I make one keep for each of my projects whether it is professional or personal. Even for daily tasks like shopping and keeping track of payments i make keep. I color code them according to category and have it as a chrome app and mobile app.

How do you "make one keep" for each project? Separate Google accounts?
I don't know how he does it, but you can use tags for projects.
What scares me with Keep is that there is no access to the notes beside the app.

I am a GSuite user so it would be nicely integrated with my workflow but I am afraid they will close it someday and I will lose them.

Their refusal to add an API is weird as well.

iAWriter Saves files to markdown on iPhone and syncs across iCloud. I wish it could sync with google drive or dropbox, but it's the only good markdown editor I've used.
Standard Notes. Simple, encrypted, open source, and has nice consistent apps on every platform.
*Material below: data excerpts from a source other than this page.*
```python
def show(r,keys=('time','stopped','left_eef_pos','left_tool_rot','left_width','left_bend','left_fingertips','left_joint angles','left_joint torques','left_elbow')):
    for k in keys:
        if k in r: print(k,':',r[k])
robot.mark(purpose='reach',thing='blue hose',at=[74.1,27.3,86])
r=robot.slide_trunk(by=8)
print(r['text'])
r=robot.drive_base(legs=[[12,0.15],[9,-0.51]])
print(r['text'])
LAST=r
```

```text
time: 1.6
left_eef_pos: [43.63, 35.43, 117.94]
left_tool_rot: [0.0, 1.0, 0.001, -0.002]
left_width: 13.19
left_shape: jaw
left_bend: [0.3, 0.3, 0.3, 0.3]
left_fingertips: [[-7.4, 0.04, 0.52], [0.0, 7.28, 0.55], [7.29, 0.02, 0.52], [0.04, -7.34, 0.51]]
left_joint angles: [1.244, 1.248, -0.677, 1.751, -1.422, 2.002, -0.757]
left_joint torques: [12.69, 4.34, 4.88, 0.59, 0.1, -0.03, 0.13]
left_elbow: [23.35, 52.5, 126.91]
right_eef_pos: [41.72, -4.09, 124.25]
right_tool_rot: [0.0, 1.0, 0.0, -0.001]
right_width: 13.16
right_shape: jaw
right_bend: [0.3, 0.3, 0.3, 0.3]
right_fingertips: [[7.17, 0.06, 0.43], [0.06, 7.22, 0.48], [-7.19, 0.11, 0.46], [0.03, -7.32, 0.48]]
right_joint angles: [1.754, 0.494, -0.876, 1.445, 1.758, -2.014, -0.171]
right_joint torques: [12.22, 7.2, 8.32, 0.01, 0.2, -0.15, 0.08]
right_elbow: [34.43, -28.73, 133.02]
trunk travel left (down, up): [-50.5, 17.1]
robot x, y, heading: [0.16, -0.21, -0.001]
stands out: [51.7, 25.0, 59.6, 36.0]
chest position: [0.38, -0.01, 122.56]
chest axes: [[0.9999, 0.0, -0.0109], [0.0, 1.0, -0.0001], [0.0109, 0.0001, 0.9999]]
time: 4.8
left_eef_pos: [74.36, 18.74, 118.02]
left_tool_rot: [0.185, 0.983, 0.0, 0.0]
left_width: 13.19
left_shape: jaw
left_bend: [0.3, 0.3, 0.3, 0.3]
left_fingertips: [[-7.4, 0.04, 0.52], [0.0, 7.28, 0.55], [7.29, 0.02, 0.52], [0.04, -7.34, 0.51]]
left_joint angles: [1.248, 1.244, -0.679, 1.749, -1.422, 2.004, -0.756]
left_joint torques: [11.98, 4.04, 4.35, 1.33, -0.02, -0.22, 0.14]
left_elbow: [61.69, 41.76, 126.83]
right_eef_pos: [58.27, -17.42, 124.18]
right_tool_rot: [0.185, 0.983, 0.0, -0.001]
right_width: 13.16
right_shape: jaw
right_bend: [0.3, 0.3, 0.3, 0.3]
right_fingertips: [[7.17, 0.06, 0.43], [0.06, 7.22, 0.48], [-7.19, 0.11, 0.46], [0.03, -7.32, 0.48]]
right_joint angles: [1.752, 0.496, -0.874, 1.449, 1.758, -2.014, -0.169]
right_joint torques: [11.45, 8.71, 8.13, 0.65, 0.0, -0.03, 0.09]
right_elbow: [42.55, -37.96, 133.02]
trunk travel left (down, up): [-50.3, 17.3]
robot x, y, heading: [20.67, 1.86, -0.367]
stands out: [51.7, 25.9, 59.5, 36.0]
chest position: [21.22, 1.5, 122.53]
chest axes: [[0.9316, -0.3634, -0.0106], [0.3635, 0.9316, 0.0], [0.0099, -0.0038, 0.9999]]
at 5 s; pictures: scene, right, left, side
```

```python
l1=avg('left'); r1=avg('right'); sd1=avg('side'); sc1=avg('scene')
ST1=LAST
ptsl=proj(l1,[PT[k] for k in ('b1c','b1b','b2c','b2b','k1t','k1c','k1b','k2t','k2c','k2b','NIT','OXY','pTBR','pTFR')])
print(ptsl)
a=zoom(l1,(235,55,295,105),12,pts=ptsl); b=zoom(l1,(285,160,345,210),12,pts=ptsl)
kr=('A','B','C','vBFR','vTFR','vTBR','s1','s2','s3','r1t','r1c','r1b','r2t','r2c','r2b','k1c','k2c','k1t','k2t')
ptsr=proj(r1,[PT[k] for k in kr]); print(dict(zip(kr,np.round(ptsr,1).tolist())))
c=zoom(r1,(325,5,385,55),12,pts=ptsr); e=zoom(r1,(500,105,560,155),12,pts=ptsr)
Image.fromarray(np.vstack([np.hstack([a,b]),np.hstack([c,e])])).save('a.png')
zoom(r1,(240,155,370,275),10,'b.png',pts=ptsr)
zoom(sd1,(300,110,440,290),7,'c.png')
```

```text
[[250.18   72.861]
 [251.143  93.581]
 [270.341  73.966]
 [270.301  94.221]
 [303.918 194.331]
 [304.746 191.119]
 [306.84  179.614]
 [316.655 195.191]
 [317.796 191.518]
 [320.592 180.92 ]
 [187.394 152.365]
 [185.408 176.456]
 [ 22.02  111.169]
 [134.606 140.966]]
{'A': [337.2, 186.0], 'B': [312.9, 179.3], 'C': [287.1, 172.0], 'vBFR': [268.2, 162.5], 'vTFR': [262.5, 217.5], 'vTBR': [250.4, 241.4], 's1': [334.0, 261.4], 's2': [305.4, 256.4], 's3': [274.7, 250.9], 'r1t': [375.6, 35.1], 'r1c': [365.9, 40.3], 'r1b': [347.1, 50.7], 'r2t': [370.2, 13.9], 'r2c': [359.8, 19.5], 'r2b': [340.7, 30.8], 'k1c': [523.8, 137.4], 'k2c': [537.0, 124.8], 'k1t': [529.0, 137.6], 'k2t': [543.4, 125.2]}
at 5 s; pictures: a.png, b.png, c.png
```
https://standardnotes.org/

I also use Google keep and google reminders when I need a reminder. Mainly because of the Google calendar integration which is great.
Diigo has been my go-to ever since delicio.us folded. You can add any number of tags to each link, and the tags are easily searchable. The interface is not cluttered by enormous graphics, so you can view a large number of items on each page. The browser plugin and mobile app are also rock solid.

Whenever I want to save a article for reading, I add the tag "readqueue", and next time I want to read something interesting, I just search for that tag. When I finish the article, I change the tag to "readDONEqueue". I also have a "watchqueue" for videos.

I use it so much that I even signed up for the paid plan - it's been incredibly useful and has saved me from bookmark hell these past five years.

I use a folder with markdown notes & syncthing to sync them between my devices. I also run a cron job on my phone to regularly push them up to a private GitHub repo for online access.